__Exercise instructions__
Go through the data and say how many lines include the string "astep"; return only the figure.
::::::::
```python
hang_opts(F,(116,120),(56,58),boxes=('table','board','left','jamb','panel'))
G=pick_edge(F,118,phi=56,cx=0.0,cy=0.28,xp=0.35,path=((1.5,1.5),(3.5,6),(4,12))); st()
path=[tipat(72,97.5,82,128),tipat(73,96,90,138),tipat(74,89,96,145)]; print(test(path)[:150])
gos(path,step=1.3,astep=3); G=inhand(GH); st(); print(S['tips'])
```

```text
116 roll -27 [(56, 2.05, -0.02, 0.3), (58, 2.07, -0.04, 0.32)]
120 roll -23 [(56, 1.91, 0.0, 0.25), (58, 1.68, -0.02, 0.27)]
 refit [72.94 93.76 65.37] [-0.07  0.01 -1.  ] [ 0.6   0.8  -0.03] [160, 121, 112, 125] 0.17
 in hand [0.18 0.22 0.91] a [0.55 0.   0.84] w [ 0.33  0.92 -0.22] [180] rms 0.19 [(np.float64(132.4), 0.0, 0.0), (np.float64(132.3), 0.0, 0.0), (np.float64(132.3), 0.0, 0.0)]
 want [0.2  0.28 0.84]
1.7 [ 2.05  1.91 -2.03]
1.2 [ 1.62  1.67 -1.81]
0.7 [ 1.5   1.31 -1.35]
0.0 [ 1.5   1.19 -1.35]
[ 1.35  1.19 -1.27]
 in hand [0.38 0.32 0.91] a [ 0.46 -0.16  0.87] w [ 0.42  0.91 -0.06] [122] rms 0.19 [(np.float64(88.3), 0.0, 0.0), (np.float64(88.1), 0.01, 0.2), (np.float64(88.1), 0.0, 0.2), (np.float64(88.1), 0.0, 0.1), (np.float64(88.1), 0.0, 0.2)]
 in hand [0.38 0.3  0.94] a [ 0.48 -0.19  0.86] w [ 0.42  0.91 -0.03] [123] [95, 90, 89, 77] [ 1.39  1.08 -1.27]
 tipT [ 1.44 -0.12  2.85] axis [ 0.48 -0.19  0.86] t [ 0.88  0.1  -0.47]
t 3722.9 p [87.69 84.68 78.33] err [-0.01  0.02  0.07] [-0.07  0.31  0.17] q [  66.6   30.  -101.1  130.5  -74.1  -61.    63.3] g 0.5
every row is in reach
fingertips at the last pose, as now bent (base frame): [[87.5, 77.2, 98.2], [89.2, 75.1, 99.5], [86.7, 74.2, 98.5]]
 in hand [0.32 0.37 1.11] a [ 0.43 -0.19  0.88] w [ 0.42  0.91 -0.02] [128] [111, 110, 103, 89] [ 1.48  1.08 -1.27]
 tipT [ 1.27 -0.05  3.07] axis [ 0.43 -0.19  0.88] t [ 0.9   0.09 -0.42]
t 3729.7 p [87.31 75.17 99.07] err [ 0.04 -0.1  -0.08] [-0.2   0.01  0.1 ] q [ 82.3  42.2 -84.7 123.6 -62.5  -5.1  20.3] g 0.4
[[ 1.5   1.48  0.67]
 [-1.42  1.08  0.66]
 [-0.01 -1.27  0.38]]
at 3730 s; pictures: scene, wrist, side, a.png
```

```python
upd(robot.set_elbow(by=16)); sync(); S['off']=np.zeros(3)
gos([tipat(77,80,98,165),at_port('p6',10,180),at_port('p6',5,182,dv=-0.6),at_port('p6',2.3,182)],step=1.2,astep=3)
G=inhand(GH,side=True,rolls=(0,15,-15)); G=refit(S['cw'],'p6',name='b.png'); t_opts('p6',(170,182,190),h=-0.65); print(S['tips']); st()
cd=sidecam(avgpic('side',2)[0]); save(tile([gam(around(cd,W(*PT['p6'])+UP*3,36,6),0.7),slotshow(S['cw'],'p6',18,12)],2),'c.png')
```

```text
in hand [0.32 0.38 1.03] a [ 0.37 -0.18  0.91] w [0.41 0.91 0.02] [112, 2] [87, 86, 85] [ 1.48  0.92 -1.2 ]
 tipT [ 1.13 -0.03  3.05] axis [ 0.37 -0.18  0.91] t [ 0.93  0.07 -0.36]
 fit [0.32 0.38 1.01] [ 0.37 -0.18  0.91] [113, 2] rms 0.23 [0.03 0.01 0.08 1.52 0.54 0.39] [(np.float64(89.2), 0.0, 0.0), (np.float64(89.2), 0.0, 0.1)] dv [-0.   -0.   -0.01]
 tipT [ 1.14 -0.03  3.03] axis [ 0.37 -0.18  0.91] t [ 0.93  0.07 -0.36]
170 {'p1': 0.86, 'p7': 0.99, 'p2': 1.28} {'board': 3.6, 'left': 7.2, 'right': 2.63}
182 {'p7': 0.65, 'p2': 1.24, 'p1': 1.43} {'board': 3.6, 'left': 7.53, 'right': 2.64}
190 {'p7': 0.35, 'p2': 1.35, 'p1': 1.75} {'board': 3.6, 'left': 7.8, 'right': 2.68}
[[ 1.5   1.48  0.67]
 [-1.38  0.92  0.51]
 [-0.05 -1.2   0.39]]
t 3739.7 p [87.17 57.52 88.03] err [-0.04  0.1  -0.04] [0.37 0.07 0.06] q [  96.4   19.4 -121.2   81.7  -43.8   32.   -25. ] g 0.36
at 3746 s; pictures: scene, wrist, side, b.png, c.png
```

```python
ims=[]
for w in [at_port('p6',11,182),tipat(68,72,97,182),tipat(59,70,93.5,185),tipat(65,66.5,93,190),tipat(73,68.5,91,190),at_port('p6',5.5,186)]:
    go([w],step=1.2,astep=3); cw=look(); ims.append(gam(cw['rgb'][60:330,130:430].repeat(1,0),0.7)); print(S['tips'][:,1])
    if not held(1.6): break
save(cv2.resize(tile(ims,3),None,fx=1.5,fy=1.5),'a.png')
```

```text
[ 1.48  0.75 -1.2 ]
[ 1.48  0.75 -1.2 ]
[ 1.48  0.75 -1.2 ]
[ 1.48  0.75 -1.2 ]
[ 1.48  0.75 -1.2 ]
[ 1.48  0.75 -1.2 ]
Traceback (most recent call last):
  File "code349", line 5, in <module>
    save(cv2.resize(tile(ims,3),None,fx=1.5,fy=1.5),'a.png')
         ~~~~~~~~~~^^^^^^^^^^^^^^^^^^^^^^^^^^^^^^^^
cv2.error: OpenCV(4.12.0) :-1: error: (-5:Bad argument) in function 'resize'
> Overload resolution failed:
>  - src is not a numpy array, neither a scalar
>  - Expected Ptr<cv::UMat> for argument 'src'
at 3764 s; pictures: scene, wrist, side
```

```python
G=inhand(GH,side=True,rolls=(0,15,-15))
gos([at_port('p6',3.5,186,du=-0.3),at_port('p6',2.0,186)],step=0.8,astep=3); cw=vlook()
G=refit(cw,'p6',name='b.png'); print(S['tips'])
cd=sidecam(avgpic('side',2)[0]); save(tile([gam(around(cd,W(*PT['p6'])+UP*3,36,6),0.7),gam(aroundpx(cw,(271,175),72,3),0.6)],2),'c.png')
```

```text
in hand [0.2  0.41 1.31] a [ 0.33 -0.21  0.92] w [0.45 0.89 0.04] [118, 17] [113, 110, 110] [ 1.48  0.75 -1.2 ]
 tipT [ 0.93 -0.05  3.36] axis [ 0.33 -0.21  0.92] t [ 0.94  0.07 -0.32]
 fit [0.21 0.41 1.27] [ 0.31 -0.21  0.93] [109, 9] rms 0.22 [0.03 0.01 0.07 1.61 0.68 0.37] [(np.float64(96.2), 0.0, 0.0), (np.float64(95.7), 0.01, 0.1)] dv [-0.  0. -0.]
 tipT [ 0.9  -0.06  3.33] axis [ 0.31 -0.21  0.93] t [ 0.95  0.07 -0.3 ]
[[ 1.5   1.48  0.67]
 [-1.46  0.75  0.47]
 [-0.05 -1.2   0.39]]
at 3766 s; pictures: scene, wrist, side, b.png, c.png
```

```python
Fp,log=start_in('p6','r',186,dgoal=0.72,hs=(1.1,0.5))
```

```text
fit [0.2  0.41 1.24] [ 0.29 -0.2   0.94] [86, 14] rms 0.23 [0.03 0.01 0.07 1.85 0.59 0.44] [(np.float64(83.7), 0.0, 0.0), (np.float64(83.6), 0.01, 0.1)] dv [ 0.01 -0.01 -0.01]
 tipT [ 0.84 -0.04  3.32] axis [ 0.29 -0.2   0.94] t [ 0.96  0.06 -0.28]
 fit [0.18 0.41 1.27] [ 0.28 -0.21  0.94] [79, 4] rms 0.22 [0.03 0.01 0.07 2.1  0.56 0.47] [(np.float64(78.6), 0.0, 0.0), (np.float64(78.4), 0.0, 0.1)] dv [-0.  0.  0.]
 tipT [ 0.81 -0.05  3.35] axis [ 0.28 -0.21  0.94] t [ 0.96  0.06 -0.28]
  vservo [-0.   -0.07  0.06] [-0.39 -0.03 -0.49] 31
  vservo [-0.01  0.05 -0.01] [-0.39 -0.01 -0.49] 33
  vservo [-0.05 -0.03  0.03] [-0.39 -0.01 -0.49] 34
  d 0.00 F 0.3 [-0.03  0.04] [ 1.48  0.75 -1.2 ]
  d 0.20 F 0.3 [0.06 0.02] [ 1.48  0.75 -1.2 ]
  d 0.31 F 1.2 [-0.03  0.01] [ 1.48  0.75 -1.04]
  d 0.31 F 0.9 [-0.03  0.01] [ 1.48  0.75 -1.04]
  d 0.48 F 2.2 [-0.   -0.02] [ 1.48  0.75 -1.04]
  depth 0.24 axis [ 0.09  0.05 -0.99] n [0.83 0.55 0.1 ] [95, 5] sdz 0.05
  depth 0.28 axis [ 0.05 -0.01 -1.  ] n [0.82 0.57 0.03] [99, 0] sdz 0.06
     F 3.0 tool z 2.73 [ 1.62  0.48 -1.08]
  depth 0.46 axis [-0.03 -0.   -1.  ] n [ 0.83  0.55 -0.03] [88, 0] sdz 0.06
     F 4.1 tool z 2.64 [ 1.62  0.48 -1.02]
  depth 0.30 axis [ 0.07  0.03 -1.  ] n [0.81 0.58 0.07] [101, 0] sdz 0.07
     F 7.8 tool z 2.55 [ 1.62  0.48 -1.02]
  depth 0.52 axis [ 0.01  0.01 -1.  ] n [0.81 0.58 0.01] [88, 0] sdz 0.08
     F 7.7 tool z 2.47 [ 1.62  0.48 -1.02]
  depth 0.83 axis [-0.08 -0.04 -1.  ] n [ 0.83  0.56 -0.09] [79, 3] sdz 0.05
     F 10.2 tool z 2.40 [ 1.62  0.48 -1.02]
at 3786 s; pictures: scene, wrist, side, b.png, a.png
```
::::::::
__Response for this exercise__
4